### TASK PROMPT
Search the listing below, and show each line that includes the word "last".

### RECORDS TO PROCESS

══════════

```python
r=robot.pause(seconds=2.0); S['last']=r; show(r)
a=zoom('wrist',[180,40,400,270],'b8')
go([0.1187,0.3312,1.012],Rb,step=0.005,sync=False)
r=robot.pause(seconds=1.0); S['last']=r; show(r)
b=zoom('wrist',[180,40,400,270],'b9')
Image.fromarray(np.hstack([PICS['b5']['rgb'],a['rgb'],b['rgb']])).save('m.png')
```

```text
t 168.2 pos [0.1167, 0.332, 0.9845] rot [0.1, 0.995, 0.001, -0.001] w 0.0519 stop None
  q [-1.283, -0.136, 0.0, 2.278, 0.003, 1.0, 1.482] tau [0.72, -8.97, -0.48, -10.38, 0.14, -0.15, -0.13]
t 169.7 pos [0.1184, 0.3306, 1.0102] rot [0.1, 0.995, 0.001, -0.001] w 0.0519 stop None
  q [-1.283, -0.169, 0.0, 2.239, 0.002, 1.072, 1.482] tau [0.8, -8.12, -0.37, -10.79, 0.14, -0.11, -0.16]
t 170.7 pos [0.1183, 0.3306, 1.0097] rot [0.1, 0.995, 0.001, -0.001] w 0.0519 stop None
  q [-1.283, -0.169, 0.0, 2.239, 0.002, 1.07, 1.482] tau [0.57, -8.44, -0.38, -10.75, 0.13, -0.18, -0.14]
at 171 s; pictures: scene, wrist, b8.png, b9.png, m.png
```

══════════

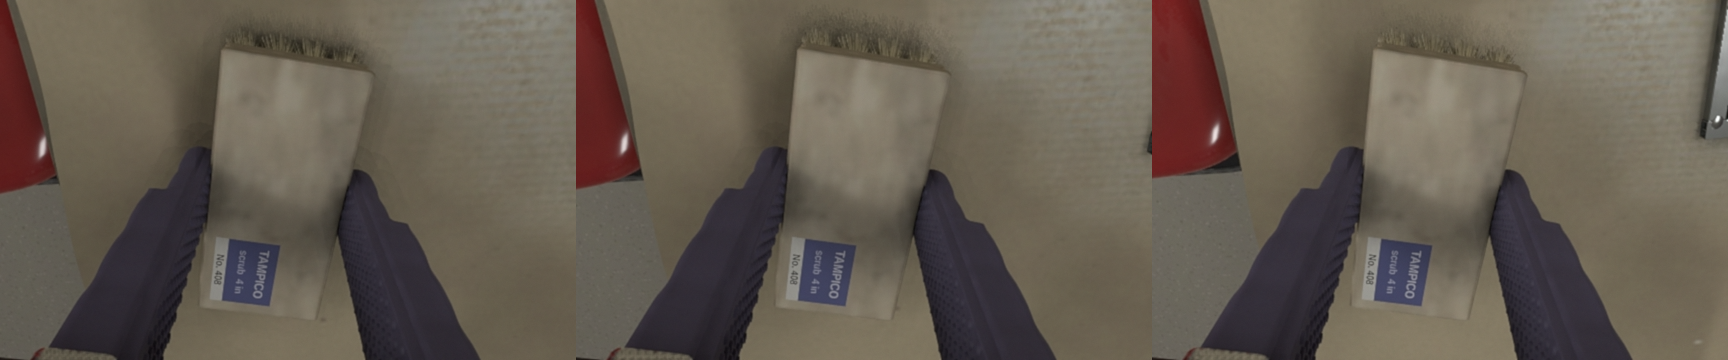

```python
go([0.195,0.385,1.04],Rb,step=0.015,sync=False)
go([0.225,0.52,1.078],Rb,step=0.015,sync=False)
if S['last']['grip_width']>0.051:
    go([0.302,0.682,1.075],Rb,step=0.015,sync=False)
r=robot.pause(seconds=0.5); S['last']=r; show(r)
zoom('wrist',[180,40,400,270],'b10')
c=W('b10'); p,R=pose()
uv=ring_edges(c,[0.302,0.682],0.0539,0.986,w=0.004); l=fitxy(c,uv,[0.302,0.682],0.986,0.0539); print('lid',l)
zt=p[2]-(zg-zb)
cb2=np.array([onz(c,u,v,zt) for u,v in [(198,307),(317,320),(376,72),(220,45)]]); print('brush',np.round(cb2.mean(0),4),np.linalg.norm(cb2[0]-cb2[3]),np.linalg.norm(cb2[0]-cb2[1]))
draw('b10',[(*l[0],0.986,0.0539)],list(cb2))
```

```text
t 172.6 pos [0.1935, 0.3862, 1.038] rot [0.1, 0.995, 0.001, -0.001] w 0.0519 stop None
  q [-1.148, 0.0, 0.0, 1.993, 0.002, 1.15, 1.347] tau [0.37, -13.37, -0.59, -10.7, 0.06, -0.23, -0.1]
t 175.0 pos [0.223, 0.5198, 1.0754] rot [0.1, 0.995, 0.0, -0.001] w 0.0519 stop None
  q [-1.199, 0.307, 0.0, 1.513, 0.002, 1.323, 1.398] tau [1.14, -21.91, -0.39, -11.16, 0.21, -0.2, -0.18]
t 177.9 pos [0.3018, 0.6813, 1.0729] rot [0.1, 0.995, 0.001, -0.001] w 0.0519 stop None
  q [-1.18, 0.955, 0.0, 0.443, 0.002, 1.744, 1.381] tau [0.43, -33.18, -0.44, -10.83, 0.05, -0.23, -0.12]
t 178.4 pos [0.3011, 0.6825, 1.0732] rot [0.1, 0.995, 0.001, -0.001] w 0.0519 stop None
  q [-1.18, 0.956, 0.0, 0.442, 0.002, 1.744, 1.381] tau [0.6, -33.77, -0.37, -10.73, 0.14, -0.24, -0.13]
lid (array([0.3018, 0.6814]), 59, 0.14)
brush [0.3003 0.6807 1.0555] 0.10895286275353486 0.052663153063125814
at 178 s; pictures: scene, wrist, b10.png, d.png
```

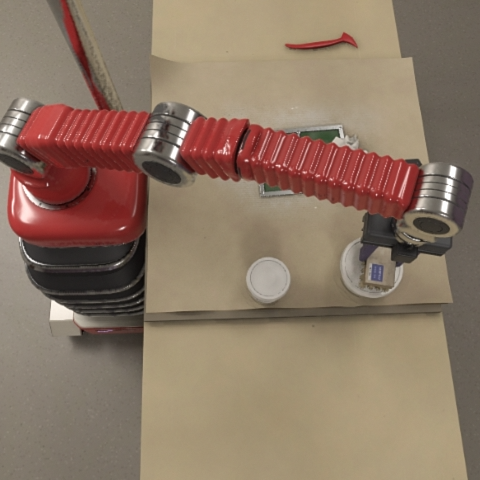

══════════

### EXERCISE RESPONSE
r=robot.pause(seconds=2.0); S['last']=r; show(r)
r=robot.pause(seconds=1.0); S['last']=r; show(r)
if S['last']['grip_width']>0.051:
r=robot.pause(seconds=0.5); S['last']=r; show(r)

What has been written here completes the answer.